Amazonas is a rhythm created by Mestre Bimba. It has no traditionally-associated game, but is sometimes played during graduation rodas.

===Santa Maria===

Mestre Bimba's Santa Maria is different from the Santa Maria in Capoeira Angola. It does not have a traditionally-associated game but is played at a medium-pace. According to Mestre Nenel, Mestre Bimba's son, it is unclear whether Mestre Bimba created this rhythm.

===Cavalaria===
Mestre Bimba strove to preserve the cavalaria rhythm in honour of the past when capoeiristas used it to warn each other of the approaching police or cavalry, but it is not played during classes and rodas.

===Hino da Capoeira Regional: (Capoeira Regional Anthem)===
The anthem of Capoeira Regional is a rhythm created by Mestre Bimba.
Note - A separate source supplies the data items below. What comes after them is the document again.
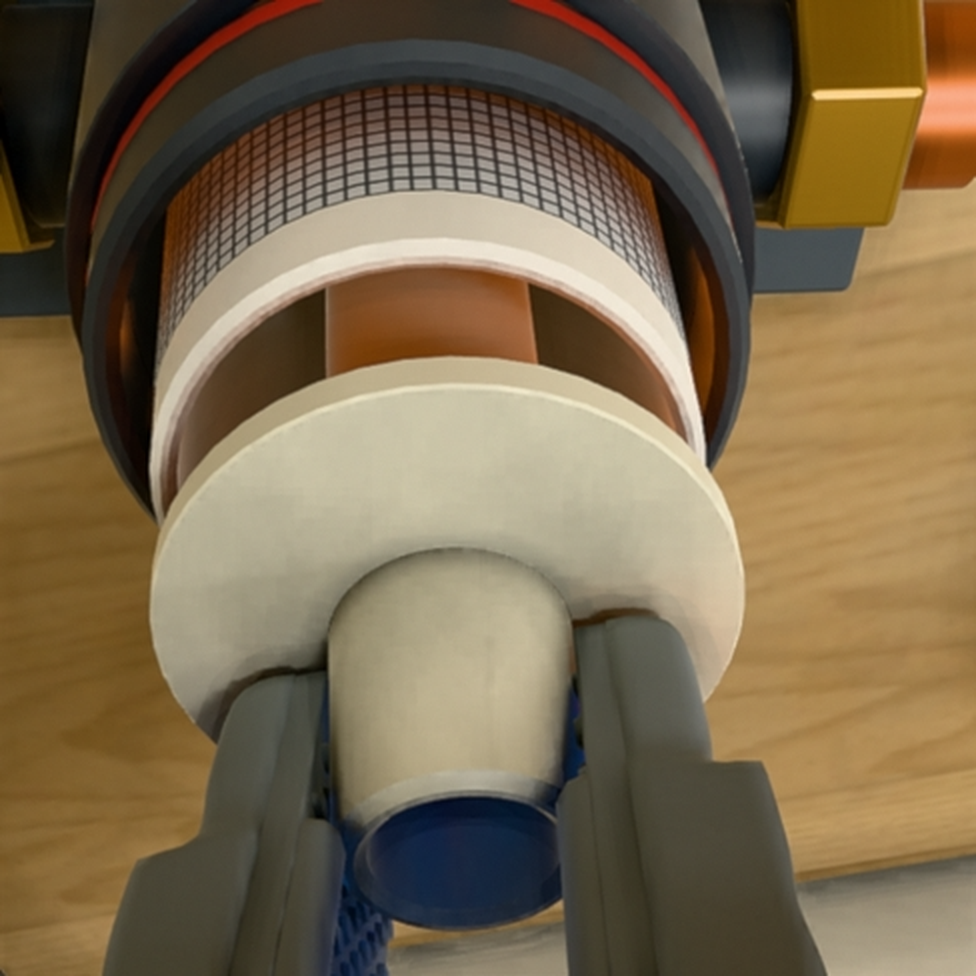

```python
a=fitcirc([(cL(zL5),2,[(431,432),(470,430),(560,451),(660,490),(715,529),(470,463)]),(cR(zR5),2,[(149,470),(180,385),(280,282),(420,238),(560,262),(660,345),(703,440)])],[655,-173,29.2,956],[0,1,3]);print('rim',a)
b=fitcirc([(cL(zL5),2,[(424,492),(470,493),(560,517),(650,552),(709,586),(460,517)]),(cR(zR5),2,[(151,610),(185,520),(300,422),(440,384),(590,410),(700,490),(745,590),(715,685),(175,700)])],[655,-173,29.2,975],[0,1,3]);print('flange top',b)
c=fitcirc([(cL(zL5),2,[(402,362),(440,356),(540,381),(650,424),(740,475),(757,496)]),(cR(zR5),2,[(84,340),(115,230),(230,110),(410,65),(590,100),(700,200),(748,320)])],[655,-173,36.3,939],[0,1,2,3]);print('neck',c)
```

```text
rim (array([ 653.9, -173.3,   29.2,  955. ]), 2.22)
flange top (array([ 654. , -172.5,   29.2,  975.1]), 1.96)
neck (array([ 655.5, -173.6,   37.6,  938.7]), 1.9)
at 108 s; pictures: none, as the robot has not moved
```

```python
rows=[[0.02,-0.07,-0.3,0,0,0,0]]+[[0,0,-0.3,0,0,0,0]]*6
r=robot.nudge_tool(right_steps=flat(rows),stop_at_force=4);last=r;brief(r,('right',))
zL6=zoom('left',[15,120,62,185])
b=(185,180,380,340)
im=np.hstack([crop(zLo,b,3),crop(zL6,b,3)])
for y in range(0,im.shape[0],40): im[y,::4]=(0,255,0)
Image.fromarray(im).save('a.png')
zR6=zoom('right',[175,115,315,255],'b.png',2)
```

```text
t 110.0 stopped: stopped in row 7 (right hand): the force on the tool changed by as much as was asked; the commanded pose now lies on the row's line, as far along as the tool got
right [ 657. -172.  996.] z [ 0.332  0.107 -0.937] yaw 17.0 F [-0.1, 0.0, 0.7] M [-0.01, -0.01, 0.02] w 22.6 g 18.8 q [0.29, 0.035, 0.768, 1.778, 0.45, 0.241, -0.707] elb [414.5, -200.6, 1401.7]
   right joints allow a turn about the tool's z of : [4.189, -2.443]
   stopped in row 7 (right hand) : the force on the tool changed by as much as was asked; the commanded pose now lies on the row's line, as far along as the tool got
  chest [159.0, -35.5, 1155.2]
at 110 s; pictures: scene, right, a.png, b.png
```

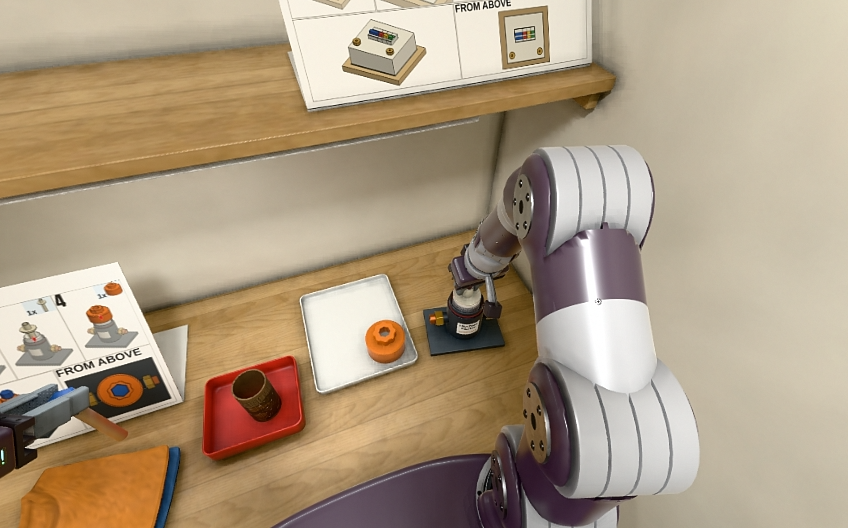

Traditionally, it is played at the end of classes and rodas, as participants stand silently and respectfully in a circle as the toque is played

===Capoeira Contemporânea versions of Mestre Bimba's toques*===
These are modern versions of Mestre Bimba's toques and does not represent how he played them in his rodas.

===Iuna===
It usually switches between one of a set of variations and a repeated common measure.

Phrase 1:

Phrase 2:

Phrase 3:

Phrase 4:

===Amazonas===
Three Versions Below:

==Other toques==
===Miudinho===
Created by Mestre Suassuna. It is a fluid, low, fast game with many circular movements and without sweeps and hits. There is only sometimes clapping or singing.

Mestre Suassuna: "The game of miudinho is generating controversy because it is being misinterpreted. People are thinking it's a new capoeira, and it's nothing like that. I simply rescued an older capoeira, modernized the manner of playing it, changed the sequences... the name miudinho arose because I was observing that capoeiristas were playing very distant from each other and in our time we played very close; thus, I said to people, 'I want the game more minute, closer, play very tiny.' Then, I created a toque on the berimbau. Miudinho is not a new capoeira, it's a different manner to display capoeira. Just like the games of Iuna and São Bento Grande exist, the game of miudinho exists."